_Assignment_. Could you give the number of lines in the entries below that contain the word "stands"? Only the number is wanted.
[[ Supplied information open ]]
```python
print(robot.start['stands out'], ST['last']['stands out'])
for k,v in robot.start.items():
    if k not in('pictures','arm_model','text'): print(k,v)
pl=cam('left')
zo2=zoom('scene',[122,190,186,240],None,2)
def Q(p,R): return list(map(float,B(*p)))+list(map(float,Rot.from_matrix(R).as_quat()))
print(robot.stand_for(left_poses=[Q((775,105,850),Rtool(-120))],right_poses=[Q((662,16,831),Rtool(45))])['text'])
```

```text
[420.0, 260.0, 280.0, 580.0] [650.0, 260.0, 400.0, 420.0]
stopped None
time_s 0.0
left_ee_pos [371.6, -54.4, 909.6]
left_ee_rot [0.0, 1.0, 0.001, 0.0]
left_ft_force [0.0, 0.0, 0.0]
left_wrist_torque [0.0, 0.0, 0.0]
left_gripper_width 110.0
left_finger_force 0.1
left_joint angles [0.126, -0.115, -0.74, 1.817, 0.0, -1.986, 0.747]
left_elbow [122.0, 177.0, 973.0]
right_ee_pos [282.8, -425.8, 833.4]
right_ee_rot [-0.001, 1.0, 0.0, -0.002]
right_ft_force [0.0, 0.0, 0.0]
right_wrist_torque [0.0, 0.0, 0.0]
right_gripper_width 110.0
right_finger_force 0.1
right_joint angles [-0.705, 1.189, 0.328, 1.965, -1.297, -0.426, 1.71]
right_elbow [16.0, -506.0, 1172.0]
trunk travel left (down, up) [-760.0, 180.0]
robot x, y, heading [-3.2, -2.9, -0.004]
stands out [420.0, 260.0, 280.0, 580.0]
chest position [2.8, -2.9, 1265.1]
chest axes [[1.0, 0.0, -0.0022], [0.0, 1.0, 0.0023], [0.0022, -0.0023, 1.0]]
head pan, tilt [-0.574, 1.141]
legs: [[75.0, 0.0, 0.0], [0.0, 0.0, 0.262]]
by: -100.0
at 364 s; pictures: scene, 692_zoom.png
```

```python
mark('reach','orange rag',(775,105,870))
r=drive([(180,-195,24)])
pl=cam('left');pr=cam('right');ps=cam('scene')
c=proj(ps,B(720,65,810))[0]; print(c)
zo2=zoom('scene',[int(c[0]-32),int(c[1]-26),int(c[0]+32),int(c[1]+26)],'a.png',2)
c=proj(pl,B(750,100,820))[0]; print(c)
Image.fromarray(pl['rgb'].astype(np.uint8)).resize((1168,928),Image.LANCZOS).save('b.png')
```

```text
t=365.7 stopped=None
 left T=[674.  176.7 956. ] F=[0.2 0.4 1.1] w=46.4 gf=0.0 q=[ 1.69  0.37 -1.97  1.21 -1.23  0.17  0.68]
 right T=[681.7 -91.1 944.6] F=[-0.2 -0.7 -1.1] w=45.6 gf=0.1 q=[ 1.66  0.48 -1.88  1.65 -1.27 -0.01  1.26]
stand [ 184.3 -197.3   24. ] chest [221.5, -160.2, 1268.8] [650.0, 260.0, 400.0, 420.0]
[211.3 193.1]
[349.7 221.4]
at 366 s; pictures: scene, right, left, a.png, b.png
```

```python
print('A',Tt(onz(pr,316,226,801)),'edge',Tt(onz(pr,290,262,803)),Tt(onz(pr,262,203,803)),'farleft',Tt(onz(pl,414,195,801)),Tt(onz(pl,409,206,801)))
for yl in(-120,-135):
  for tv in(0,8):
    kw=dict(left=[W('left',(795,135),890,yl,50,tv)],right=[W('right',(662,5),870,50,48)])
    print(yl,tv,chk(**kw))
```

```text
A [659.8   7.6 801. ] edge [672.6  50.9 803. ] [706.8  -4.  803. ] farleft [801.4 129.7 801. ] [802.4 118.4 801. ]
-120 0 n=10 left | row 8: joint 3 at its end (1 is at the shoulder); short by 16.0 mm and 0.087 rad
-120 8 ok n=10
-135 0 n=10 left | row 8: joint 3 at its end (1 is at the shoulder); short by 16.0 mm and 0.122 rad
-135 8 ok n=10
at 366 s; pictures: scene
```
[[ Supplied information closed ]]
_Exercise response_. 2